The last paragraph of the editorial I quoted does not acknowledge that there are any ethical issues with ABA (the "behavioral interventions" alluded to, which are to be implemented as early as possible), though they do tip their hat to the idea that forced drugging is problematic.

Another criticism of biological research into autism is that it won't improve quality of life for autistic people. I don't agree with this as much as I agree with the earlier criticism about ethics, and autism researchers too often ignoring the wishes, rights and concerns of actual autistic people; I think research into the neurobiology of autism has great potential to lead to better medications for neurological or psychiatric problems autistic people have. We are plagued by anxiety, depression, obsessions and compulsions, phobias, disabling sensory hypersensitivities, distortions or jumbling, and many of us have other problems, like seizures.
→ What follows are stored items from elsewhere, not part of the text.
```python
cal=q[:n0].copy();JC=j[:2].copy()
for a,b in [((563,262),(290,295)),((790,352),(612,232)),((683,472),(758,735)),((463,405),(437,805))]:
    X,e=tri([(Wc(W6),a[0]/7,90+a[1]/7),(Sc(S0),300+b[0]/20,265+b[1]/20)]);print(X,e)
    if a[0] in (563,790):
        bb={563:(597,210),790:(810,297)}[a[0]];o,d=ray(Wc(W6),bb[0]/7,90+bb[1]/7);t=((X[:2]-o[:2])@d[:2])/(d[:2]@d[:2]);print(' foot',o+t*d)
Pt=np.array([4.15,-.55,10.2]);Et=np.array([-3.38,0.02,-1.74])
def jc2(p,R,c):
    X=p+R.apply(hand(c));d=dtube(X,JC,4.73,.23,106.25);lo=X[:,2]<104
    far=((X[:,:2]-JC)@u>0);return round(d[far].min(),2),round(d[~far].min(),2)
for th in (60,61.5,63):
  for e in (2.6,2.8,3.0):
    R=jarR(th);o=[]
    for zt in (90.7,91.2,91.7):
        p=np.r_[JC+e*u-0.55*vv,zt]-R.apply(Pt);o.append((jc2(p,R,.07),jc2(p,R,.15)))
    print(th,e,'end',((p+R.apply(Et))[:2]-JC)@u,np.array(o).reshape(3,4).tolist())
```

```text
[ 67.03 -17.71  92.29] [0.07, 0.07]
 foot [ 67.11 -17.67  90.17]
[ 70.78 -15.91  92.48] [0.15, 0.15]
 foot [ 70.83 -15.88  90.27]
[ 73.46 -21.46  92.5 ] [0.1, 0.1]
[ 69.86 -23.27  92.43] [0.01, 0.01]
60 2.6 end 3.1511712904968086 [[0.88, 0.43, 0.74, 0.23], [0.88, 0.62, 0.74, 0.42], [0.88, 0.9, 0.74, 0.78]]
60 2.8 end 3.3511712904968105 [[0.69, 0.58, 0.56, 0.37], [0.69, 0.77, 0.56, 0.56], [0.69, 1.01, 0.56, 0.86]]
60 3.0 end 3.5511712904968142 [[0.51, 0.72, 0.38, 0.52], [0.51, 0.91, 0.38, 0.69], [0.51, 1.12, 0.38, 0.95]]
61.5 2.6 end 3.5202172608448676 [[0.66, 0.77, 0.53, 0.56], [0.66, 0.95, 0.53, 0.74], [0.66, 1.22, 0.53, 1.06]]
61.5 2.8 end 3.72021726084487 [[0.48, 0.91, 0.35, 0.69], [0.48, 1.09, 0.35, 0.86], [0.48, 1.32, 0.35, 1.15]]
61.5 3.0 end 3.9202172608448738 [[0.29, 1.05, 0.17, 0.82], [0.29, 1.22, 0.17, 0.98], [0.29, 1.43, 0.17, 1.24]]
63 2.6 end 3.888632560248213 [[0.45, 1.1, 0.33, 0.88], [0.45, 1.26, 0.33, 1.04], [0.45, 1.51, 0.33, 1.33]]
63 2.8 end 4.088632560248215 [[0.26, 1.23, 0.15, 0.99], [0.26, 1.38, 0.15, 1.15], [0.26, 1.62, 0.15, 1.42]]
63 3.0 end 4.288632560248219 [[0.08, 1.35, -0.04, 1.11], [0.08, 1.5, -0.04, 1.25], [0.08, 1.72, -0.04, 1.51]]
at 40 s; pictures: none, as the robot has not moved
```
Our autistic neurology is not always at the root of these problems, but it can certainly interfere with our attempts to treat them. If personalized medicine is the wave of the future, it makes sense that autism-specific drugs (even if those drugs are not *for* any aspect of autism) will be a part of that. Knowing how our nervous systems work, and how they differ from non-autistic people's, could lead to the development of drugs that will be more effective and less risky or loaded with unpleasant, unpredictable side effects in us.

So, while I don't want research into underlying causes of autism to be scrapped --- I want to know what autism is, on a genetic, cellular and molecular level, just as much as these researchers do; and also, I think the knowledge that molecular autism research yields might also yield drugs that could improve quality of life for some autistic people --- I would like to see active engagement with autistic people on the part of these researchers. I want autistic people weighing the ethics of various avenues of research, and I want their opinions published in Molecular Autism alongside the proposals for research they're critiquing.

*Everyone with a computer, Internet access, and the ability to read whatever language a given article is written in, that is --- and they're not all in English!

3 comments:

Lisa said...

Wow! Glad I stumbled on this! I work with kids on the spectrum, and I've learned far more from them than they've learned from me. Our classrooms have a ratio of about 5 adults to 4-7 kids, and we treat each child as an individual. One of the things we struggle with is the concept that most people have that "all autistics (sic) are the same, like miniature 'Rainman' types." There simply is no one model that fits all children. And medicating them to simply 'control' or 'extinguish' behaviors is downright criminal. We've certainly made great strides in the past 10 years or so, but there is a phenomenal amount of research (and education of the public) to be done.

Lindsay said...

Hi, Lisa; welcome to the blog, and I'm glad you found the idea of a totally open-access autism research journal as exciting as I did.

You might be interested in blogs written by autistic people who are also special educators (or training to be special educators); one I can think of is Amanda Forest Vivian, who is a college student who has interned at a school for autistic children and sometimes works as a camp counselor for developmentally disabled kids. Here and here are some posts she's done about her thoughts on, and experiences in, special education.

Here's a post from Zoe, another autistic college student who's volunteered at a summer program for autistic children.

Finally, here's a blog by an autistic woman who has worked as an elementary- and middle-school teacher.

Ole Ferme l'Oeil said...

I think you have said very important things and said it well.